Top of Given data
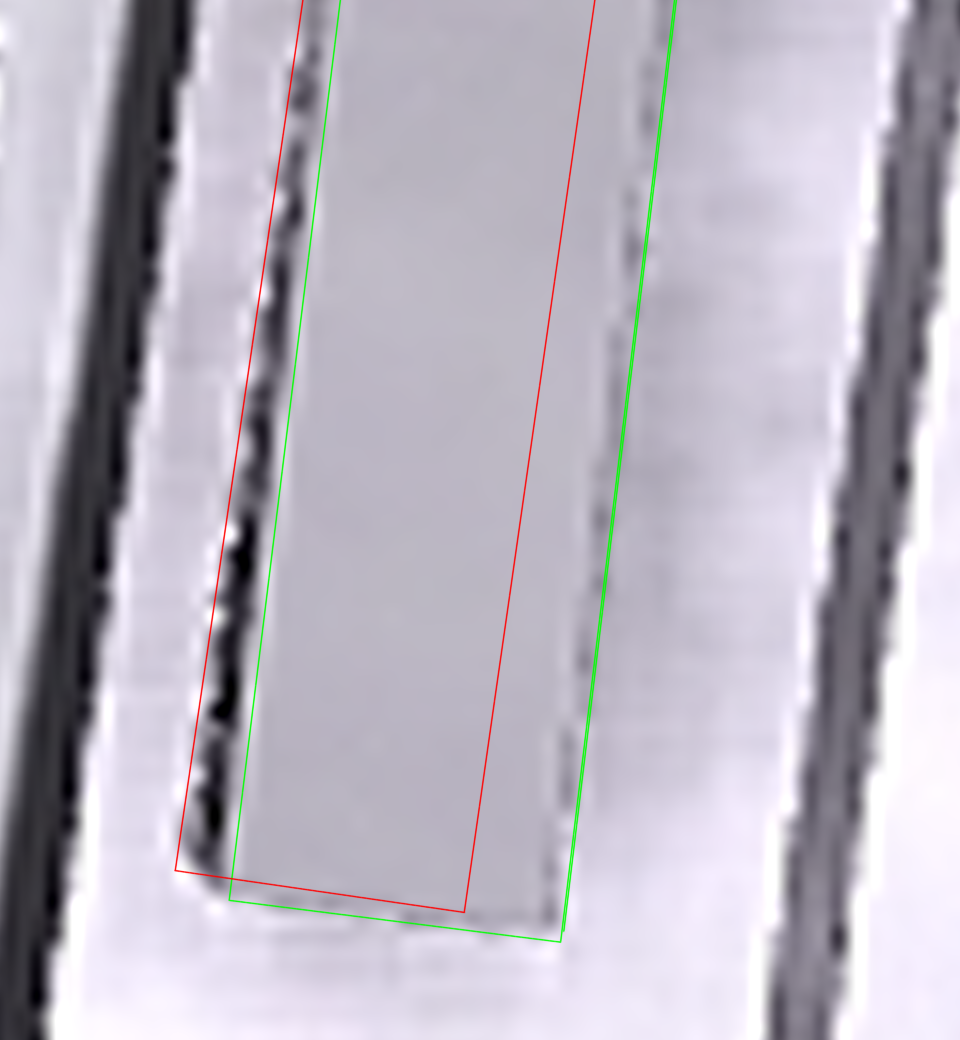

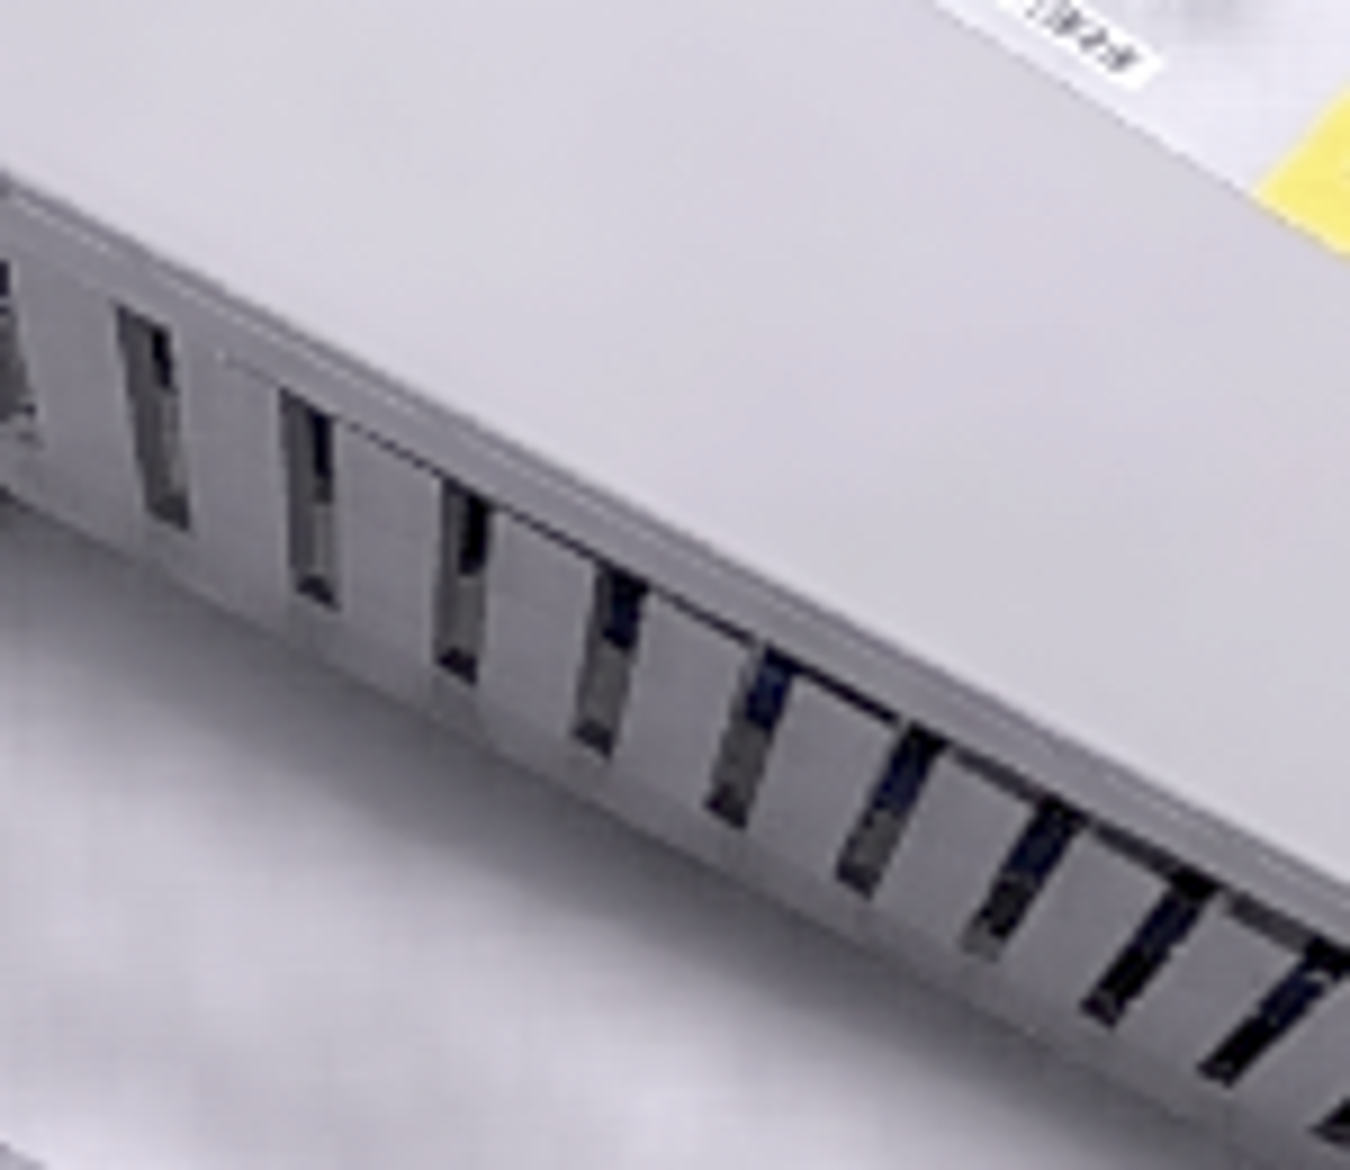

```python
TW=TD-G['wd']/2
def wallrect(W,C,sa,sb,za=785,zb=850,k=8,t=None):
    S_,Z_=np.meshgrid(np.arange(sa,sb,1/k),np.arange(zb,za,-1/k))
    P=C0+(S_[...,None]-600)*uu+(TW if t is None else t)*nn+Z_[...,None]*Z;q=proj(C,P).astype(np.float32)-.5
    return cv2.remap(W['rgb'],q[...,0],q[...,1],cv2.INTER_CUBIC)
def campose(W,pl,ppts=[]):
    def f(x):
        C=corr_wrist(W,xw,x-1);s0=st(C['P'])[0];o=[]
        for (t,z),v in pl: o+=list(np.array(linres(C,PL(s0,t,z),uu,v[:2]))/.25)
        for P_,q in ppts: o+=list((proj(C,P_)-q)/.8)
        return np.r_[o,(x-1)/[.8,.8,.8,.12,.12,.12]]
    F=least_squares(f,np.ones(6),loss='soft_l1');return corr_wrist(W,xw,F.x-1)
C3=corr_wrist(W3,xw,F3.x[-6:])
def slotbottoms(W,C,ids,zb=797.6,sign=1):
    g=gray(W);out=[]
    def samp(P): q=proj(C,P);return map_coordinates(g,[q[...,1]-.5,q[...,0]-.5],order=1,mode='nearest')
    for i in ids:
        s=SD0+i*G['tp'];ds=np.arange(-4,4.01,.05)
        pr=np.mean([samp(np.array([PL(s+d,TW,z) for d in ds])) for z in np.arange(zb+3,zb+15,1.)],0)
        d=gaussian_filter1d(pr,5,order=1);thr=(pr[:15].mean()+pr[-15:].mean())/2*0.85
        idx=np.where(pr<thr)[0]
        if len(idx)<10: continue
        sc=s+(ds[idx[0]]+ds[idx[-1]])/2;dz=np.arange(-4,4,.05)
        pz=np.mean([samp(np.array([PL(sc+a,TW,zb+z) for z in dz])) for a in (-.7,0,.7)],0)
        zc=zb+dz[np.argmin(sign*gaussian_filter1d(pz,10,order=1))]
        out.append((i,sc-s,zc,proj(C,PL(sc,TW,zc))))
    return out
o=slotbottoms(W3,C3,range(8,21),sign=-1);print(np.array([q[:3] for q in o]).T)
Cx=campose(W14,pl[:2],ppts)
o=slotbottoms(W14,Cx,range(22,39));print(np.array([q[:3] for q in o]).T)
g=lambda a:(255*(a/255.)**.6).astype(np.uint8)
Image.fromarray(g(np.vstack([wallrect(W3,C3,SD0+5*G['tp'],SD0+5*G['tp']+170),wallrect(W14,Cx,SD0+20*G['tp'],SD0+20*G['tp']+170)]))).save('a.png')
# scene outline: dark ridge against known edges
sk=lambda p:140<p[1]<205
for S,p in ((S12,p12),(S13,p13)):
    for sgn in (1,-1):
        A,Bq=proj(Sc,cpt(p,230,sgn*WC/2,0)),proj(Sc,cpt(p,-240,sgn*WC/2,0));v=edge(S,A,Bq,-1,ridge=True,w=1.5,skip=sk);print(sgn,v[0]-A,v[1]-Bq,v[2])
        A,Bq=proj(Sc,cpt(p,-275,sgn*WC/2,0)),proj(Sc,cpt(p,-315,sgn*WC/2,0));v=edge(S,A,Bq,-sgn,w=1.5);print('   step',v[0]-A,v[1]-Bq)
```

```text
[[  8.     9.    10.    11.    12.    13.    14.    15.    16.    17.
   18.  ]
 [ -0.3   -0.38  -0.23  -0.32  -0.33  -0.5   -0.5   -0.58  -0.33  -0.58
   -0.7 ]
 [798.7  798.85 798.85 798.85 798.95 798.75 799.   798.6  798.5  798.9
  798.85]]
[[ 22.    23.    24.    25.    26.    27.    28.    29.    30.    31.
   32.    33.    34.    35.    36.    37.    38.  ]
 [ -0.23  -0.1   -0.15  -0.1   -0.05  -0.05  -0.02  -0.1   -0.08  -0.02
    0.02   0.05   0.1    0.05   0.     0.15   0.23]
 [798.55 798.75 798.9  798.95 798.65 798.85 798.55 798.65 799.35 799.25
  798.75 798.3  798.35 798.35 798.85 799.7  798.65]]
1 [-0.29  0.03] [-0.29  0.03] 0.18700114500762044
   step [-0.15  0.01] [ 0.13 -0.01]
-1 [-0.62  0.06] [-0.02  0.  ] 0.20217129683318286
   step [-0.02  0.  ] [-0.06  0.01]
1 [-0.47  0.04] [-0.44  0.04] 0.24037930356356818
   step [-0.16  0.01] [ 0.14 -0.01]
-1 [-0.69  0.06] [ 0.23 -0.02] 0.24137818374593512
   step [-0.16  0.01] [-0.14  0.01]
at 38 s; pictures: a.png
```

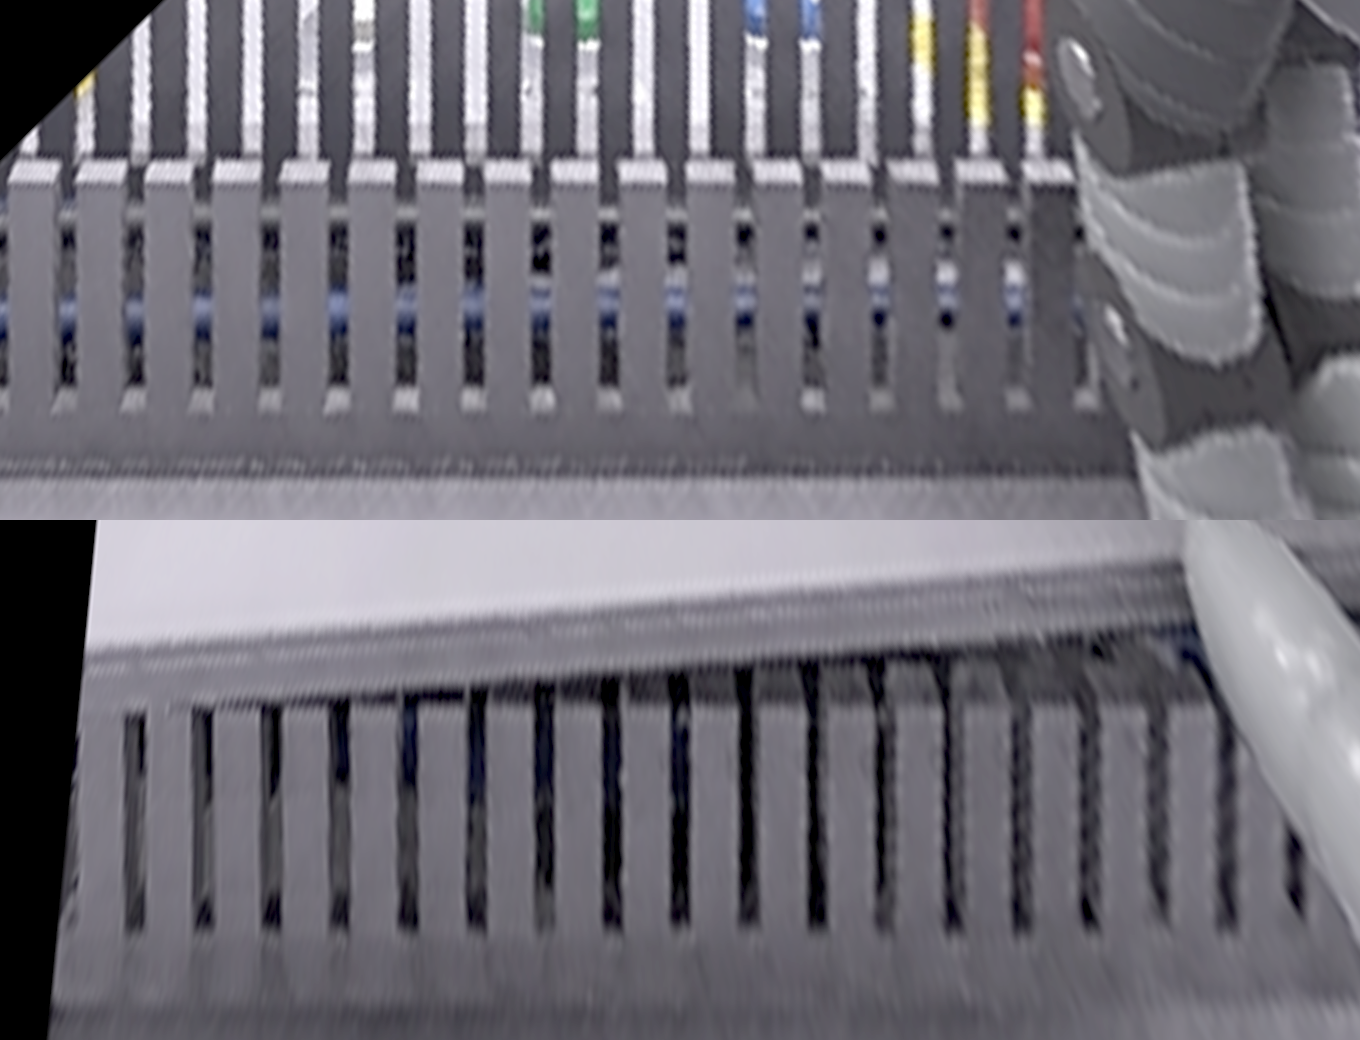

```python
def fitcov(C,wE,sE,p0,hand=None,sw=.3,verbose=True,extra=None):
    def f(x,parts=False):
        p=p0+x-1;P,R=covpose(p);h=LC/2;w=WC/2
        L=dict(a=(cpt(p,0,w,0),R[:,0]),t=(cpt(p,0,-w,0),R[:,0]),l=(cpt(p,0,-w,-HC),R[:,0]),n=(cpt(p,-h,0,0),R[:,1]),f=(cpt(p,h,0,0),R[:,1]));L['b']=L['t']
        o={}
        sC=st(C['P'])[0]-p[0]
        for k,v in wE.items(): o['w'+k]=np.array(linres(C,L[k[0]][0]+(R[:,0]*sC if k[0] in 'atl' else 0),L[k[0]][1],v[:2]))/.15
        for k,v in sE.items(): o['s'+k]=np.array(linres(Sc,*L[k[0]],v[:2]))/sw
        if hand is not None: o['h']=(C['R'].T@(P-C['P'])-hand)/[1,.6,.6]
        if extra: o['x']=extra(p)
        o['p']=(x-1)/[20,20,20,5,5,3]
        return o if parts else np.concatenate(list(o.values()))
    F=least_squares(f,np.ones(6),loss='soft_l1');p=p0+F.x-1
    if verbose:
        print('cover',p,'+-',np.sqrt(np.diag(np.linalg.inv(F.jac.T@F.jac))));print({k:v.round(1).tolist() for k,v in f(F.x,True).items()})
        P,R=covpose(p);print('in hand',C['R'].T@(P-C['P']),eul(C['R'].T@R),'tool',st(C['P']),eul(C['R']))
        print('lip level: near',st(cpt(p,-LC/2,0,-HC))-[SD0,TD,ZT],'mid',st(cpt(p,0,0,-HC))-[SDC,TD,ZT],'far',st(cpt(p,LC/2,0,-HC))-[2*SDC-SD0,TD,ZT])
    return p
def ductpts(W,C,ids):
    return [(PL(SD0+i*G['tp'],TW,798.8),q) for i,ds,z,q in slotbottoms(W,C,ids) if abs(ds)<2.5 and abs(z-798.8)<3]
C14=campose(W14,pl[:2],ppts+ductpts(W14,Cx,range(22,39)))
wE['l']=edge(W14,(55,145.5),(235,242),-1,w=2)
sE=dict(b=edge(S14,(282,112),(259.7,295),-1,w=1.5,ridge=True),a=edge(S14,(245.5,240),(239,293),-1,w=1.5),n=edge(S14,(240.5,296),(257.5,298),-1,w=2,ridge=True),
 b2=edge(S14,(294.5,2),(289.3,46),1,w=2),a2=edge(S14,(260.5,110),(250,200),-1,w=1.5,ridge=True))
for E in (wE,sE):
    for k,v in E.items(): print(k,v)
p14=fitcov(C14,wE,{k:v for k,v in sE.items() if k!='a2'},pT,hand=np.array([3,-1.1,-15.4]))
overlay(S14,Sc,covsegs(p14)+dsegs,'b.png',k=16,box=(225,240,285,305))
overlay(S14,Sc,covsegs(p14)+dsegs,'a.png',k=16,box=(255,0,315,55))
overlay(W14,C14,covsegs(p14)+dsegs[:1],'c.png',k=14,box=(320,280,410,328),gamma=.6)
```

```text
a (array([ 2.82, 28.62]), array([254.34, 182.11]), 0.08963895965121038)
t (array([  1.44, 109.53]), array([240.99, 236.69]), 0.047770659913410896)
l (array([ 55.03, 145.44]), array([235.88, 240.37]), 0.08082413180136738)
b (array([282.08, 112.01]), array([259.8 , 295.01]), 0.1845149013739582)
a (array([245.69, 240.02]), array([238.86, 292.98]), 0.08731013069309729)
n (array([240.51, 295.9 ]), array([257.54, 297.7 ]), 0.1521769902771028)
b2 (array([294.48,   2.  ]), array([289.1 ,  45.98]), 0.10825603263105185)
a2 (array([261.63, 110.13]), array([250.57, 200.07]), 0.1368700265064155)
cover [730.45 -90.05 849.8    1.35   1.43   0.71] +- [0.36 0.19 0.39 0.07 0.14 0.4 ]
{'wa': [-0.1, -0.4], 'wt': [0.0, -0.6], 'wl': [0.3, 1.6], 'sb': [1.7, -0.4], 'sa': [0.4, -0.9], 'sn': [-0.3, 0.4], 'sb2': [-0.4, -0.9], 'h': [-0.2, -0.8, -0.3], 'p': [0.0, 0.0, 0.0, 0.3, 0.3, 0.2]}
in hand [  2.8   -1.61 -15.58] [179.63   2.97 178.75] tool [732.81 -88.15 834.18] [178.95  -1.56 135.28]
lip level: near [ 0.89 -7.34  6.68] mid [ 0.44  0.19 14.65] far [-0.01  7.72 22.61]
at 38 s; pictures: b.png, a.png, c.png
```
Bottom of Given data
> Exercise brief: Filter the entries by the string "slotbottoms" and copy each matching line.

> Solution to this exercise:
def slotbottoms(W,C,ids,zb=797.6,sign=1):
o=slotbottoms(W3,C3,range(8,21),sign=-1);print(np.array([q[:3] for q in o]).T)
o=slotbottoms(W14,Cx,range(22,39));print(np.array([q[:3] for q in o]).T)
    return [(PL(SD0+i*G['tp'],TW,798.8),q) for i,ds,z,q in slotbottoms(W,C,ids) if abs(ds)<2.5 and abs(z-798.8)<3]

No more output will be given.